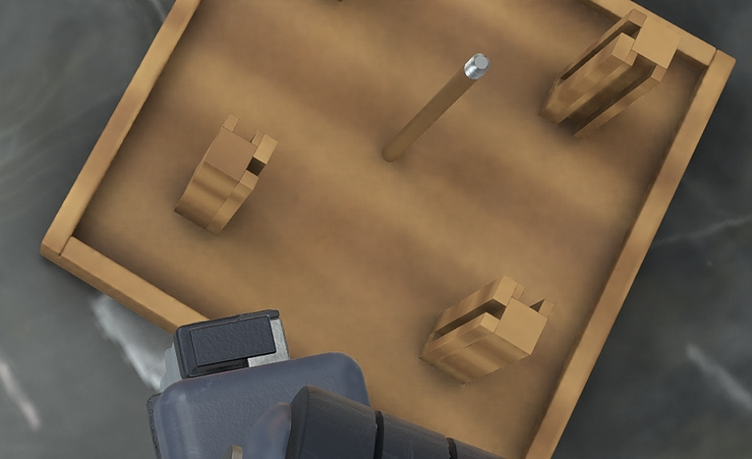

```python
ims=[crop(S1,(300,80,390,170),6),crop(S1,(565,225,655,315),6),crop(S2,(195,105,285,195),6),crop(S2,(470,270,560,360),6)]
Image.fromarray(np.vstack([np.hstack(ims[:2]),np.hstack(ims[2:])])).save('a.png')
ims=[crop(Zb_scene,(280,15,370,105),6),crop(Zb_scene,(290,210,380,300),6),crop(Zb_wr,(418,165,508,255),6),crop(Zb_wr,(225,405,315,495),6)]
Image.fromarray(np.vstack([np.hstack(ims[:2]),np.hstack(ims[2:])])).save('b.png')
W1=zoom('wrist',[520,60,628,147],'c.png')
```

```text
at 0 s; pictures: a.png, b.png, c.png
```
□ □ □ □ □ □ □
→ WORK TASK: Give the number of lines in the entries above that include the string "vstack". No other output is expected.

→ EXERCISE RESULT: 2